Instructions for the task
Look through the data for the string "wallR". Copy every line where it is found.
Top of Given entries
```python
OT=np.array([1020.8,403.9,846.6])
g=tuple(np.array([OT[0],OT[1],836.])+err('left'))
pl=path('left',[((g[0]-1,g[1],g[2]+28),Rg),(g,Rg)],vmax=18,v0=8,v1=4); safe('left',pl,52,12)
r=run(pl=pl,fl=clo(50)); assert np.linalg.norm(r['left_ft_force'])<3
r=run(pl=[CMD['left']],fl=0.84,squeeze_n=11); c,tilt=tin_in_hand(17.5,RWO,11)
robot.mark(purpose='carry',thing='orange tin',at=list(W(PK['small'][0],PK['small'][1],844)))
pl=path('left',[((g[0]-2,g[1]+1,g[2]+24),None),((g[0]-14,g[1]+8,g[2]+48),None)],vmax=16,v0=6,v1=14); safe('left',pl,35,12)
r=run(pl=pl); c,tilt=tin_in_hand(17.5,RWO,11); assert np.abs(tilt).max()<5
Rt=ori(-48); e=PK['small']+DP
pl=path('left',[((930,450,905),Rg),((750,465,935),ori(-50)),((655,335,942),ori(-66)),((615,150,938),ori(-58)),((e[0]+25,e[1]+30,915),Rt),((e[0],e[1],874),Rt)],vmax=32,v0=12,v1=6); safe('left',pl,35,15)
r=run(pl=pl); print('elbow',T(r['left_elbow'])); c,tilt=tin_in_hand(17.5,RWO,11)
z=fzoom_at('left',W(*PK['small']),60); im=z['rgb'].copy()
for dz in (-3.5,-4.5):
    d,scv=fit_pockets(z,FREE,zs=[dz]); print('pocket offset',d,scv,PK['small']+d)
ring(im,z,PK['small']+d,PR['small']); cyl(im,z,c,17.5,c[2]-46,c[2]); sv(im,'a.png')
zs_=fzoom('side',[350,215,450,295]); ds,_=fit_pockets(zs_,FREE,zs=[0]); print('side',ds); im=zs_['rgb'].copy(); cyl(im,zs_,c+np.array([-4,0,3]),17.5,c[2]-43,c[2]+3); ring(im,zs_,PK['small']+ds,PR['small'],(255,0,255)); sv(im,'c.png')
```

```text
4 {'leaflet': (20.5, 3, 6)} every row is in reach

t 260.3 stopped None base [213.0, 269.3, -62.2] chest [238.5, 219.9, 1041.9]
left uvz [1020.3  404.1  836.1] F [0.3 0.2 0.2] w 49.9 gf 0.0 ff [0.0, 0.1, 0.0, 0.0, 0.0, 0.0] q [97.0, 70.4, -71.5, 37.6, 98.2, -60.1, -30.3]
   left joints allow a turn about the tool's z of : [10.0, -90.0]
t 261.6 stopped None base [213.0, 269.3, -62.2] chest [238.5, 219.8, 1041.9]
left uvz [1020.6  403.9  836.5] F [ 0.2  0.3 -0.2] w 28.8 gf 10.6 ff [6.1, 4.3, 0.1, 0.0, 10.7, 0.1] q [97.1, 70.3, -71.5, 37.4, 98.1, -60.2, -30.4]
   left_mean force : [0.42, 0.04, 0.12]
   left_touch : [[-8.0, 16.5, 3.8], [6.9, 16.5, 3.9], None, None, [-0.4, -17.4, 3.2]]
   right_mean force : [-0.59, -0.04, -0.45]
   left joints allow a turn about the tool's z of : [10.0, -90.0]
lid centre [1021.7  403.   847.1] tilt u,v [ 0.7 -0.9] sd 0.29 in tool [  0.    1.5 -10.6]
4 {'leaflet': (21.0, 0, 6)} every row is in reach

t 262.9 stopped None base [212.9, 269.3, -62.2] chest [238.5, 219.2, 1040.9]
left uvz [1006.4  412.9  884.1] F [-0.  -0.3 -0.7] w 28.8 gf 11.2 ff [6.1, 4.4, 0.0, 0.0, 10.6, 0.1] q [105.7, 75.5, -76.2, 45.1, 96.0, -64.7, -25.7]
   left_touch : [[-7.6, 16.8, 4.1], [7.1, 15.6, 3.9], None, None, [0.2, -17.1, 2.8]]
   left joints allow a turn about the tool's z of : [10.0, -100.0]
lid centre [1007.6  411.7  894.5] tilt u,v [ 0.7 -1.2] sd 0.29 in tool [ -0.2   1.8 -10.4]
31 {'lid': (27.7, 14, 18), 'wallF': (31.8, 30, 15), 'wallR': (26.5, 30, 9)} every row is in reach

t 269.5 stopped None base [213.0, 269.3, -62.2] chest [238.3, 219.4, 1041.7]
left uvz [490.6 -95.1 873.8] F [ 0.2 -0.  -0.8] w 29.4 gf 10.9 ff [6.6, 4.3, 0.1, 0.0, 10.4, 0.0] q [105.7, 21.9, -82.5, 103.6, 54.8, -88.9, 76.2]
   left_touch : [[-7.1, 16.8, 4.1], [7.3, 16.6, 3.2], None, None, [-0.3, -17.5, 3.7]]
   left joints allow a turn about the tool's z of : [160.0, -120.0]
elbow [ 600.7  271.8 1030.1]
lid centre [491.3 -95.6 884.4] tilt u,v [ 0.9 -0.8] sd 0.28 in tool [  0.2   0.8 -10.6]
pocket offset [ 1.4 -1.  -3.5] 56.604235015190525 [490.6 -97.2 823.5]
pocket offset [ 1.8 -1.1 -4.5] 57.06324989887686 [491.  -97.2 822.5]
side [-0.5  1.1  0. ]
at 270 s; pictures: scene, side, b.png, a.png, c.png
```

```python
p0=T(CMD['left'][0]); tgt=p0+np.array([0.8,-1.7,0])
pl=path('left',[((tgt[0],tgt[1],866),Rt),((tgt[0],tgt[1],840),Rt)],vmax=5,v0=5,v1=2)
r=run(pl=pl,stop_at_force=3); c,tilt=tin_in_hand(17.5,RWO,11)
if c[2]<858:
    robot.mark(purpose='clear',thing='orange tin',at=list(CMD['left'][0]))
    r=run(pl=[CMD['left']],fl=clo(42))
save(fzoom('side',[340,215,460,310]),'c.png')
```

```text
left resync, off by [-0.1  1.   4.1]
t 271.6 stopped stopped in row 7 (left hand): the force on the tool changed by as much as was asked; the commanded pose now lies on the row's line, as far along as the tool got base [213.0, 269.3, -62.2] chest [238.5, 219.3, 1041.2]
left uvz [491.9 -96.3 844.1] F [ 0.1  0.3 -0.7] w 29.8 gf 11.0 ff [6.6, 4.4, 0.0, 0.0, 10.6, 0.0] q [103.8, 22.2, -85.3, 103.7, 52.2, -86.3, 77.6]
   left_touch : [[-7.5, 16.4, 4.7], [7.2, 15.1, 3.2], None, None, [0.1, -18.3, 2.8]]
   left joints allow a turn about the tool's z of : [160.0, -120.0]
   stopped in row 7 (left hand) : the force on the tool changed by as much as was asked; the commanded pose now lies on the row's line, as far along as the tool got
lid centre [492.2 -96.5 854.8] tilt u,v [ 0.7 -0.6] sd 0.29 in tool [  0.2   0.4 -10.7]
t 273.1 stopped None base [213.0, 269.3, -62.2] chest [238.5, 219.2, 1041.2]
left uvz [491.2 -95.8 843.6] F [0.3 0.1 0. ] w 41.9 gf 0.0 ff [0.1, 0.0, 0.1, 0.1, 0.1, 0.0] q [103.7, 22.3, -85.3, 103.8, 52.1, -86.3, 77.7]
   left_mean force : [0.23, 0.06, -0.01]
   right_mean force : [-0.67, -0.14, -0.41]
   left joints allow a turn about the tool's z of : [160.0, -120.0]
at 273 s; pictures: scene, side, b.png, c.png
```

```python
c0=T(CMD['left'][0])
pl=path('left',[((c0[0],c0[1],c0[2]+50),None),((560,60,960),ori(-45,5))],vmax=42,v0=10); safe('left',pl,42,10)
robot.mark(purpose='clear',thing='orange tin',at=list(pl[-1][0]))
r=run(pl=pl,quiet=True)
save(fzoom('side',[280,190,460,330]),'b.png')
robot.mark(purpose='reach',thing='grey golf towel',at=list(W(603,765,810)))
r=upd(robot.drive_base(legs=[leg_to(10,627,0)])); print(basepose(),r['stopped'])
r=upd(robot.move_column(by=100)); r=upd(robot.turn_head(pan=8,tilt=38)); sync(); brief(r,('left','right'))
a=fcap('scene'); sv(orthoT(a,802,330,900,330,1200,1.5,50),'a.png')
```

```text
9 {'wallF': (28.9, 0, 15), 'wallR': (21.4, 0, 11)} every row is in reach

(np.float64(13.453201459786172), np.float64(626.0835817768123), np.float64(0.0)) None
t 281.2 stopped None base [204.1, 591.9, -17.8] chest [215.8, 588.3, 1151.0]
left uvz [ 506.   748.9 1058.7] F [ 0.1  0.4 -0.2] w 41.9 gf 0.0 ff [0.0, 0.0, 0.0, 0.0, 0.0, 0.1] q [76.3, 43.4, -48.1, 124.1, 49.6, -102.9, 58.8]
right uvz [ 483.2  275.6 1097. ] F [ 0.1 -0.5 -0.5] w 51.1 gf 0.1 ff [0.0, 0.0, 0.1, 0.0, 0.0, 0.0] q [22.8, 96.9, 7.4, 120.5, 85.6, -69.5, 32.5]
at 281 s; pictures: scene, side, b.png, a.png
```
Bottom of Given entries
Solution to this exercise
31 {'lid': (27.7, 14, 18), 'wallF': (31.8, 30, 15), 'wallR': (26.5, 30, 9)} every row is in reach
9 {'wallF': (28.9, 0, 15), 'wallR': (21.4, 0, 11)} every row is in reach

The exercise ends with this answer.